Local Deployment, Inference, and Fine‑tuning of the Vicuna‑7B Large Language Model

The author begins by reviewing the unsatisfactory performance of a previously deployed Alpaca‑LoRA model on Chinese instructions and motivates the exploration of Vicuna‑7B, which reportedly reaches over 90% of ChatGPT’s capability while being inexpensive to train.

Environment preparation includes upgrading GCC to version 13.1, installing CUDA 11.7 via the runfile installer, and adding cuDNN and NCCL RPM packages. Commands for extracting, configuring, and compiling GCC are provided, wrapped in tar -xzf gcc-13.1.0.tar.gz, cd gcc-13.1.0, ./contrib/download_prerequisites, mkdir build,

../configure --enable-checking=release --enable-languages=c,c++ --disable-multilib

, and subsequent make and make install steps.

To obtain Vicuna, the original LLaMA‑7B model (26 GB) is cloned via

git lfs clone https://huggingface.co/decapoda-research/llama-7b-hf

and the Vicuna delta weights are fetched with

git lfs clone https://huggingface.co/lmsys/vicuna-7b-delta-v1.1

. The two are merged using the FastChat utility:

python -m fastchat.model.apply_delta \

--base ./model/llama-7b-hf \

--delta ./model/vicuna-7b-delta-v1.1 \

--target ./model/vicuna-7b-all-v1.1

which results in a 13 GB combined checkpoint.

Required Python dependencies (fschat, tensorboardX, flash‑attn) are installed via pip install fschat tensorboardX. Flash‑attn fails on the original GCC, prompting the compiler upgrade described earlier.

Model inference is performed with FastChat’s CLI:

python -m fastchat.serve.cli --model-path ./model/vicuna-7b-all-v1.1 --style rich

Alternative flags for 8‑bit loading, CPU execution, or multi‑GPU usage are also shown.

Evaluation compares Vicuna’s responses on recipe recommendation, multilingual queries, code generation, and math problems. Results indicate strong multilingual ability and decent coding assistance, but occasional hallucinations in recipes and inaccurate simple arithmetic.

Fine‑tuning attempt uses a torchrun command with multiple GPUs, specifying dataset, training hyper‑parameters, and FSDP settings. The process fails because the Tesla P40 (SM_62) lacks the required SM_75 architecture for the model’s fine‑tuning kernels.

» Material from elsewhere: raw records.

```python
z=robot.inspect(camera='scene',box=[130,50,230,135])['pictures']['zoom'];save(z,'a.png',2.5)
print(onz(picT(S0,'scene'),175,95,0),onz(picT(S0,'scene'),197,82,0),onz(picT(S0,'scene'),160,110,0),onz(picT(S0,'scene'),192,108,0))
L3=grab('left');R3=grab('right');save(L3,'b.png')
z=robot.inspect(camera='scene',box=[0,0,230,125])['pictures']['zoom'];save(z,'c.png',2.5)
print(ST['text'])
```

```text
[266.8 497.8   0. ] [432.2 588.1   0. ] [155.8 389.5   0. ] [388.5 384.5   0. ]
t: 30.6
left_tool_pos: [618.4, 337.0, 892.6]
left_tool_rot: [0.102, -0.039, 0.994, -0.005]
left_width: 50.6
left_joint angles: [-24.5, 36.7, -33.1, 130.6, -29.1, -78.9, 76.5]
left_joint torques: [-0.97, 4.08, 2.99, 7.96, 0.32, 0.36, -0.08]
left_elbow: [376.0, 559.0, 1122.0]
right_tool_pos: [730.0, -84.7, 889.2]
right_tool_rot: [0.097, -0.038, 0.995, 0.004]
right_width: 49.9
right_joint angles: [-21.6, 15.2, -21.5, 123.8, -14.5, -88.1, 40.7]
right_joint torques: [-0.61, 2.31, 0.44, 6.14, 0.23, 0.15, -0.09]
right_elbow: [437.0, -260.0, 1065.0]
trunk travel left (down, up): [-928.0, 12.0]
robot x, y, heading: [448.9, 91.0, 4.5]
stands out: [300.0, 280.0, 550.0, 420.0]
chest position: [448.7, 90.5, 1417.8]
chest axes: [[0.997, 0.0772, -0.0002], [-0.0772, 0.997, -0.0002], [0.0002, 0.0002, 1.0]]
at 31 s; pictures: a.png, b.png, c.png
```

In conclusion, Vicuna‑7B delivers superior inference speed (≈1 s per query on a single GPU) and better multilingual performance than Alpaca, making it a solid open‑source LLM candidate. Future work includes fine‑tuning on newer GPUs, integrating the model into specific applications, and building a production‑ready service.